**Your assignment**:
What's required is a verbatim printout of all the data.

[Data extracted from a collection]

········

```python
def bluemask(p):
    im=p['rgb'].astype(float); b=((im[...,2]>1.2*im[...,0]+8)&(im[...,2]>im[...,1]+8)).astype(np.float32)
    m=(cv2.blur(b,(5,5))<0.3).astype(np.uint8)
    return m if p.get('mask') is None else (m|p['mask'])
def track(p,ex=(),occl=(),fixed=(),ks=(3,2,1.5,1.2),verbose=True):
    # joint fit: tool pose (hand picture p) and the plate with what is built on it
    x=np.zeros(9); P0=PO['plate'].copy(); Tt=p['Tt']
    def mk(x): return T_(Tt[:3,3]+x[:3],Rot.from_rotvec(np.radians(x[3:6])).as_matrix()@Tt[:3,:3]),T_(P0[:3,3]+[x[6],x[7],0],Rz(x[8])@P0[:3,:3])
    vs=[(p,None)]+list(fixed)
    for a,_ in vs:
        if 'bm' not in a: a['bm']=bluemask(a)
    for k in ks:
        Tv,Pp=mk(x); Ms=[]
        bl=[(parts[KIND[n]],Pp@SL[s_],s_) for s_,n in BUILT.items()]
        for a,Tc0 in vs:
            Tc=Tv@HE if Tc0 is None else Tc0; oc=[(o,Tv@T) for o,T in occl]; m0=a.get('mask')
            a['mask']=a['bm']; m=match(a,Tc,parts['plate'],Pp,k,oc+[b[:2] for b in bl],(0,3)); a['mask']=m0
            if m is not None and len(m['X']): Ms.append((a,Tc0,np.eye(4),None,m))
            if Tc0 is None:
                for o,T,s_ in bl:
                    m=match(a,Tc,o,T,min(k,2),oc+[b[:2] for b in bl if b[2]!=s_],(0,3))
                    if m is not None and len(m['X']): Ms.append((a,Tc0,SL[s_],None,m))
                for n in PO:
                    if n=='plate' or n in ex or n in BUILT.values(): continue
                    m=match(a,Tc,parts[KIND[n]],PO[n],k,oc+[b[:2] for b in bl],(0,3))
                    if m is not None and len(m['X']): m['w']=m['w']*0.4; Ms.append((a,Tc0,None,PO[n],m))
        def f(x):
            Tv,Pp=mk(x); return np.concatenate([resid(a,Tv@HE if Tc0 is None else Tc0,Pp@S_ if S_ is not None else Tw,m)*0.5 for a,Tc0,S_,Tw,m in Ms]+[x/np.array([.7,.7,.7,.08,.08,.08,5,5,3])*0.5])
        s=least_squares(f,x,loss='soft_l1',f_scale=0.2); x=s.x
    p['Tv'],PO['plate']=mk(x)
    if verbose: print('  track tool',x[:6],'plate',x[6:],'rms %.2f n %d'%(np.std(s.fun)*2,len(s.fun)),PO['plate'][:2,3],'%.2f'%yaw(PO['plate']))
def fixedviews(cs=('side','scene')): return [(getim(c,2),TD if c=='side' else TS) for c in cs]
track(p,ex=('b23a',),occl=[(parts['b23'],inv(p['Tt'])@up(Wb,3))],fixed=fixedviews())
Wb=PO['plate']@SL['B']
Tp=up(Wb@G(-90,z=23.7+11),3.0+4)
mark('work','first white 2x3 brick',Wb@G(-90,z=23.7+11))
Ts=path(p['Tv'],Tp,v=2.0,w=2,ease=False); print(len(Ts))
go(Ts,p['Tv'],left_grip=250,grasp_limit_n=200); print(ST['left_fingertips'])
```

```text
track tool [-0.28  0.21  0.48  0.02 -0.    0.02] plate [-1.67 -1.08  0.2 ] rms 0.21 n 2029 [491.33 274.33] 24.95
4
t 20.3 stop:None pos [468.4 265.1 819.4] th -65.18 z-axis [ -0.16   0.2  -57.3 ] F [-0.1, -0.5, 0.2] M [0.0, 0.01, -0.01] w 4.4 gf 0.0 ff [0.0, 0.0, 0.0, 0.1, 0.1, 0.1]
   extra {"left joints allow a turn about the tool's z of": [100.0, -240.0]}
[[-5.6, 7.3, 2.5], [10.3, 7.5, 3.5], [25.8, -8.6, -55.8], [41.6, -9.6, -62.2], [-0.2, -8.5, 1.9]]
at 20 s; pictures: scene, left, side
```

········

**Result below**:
```python
def bluemask(p):
    im=p['rgb'].astype(float); b=((im[...,2]>1.2*im[...,0]+8)&(im[...,2]>im[...,1]+8)).astype(np.float32)
    m=(cv2.blur(b,(5,5))<0.3).astype(np.uint8)
    return m if p.get('mask') is None else (m|p['mask'])
def track(p,ex=(),occl=(),fixed=(),ks=(3,2,1.5,1.2),verbose=True):
    # joint fit: tool pose (hand picture p) and the plate with what is built on it
    x=np.zeros(9); P0=PO['plate'].copy(); Tt=p['Tt']
    def mk(x): return T_(Tt[:3,3]+x[:3],Rot.from_rotvec(np.radians(x[3:6])).as_matrix()@Tt[:3,:3]),T_(P0[:3,3]+[x[6],x[7],0],Rz(x[8])@P0[:3,:3])
    vs=[(p,None)]+list(fixed)
    for a,_ in vs:
        if 'bm' not in a: a['bm']=bluemask(a)
    for k in ks:
        Tv,Pp=mk(x); Ms=[]
        bl=[(parts[KIND[n]],Pp@SL[s_],s_) for s_,n in BUILT.items()]
        for a,Tc0 in vs:
            Tc=Tv@HE if Tc0 is None else Tc0; oc=[(o,Tv@T) for o,T in occl]; m0=a.get('mask')
            a['mask']=a['bm']; m=match(a,Tc,parts['plate'],Pp,k,oc+[b[:2] for b in bl],(0,3)); a['mask']=m0
            if m is not None and len(m['X']): Ms.append((a,Tc0,np.eye(4),None,m))
            if Tc0 is None:
                for o,T,s_ in bl:
                    m=match(a,Tc,o,T,min(k,2),oc+[b[:2] for b in bl if b[2]!=s_],(0,3))
                    if m is not None and len(m['X']): Ms.append((a,Tc0,SL[s_],None,m))
                for n in PO:
                    if n=='plate' or n in ex or n in BUILT.values(): continue
                    m=match(a,Tc,parts[KIND[n]],PO[n],k,oc+[b[:2] for b in bl],(0,3))
                    if m is not None and len(m['X']): m['w']=m['w']*0.4; Ms.append((a,Tc0,None,PO[n],m))
        def f(x):
            Tv,Pp=mk(x); return np.concatenate([resid(a,Tv@HE if Tc0 is None else Tc0,Pp@S_ if S_ is not None else Tw,m)*0.5 for a,Tc0,S_,Tw,m in Ms]+[x/np.array([.7,.7,.7,.08,.08,.08,5,5,3])*0.5])
        s=least_squares(f,x,loss='soft_l1',f_scale=0.2); x=s.x
    p['Tv'],PO['plate']=mk(x)
    if verbose: print('  track tool',x[:6],'plate',x[6:],'rms %.2f n %d'%(np.std(s.fun)*2,len(s.fun)),PO['plate'][:2,3],'%.2f'%yaw(PO['plate']))
def fixedviews(cs=('side','scene')): return [(getim(c,2),TD if c=='side' else TS) for c in cs]
track(p,ex=('b23a',),occl=[(parts['b23'],inv(p['Tt'])@up(Wb,3))],fixed=fixedviews())
Wb=PO['plate']@SL['B']
Tp=up(Wb@G(-90,z=23.7+11),3.0+4)
mark('work','first white 2x3 brick',Wb@G(-90,z=23.7+11))
Ts=path(p['Tv'],Tp,v=2.0,w=2,ease=False); print(len(Ts))
go(Ts,p['Tv'],left_grip=250,grasp_limit_n=200); print(ST['left_fingertips'])
```

```text
track tool [-0.28  0.21  0.48  0.02 -0.    0.02] plate [-1.67 -1.08  0.2 ] rms 0.21 n 2029 [491.33 274.33] 24.95
4
t 20.3 stop:None pos [468.4 265.1 819.4] th -65.18 z-axis [ -0.16   0.2  -57.3 ] F [-0.1, -0.5, 0.2] M [0.0, 0.01, -0.01] w 4.4 gf 0.0 ff [0.0, 0.0, 0.0, 0.1, 0.1, 0.1]
   extra {"left joints allow a turn about the tool's z of": [100.0, -240.0]}
[[-5.6, 7.3, 2.5], [10.3, 7.5, 3.5], [25.8, -8.6, -55.8], [41.6, -9.6, -62.2], [-0.2, -8.5, 1.9]]
at 20 s; pictures: scene, left, side
```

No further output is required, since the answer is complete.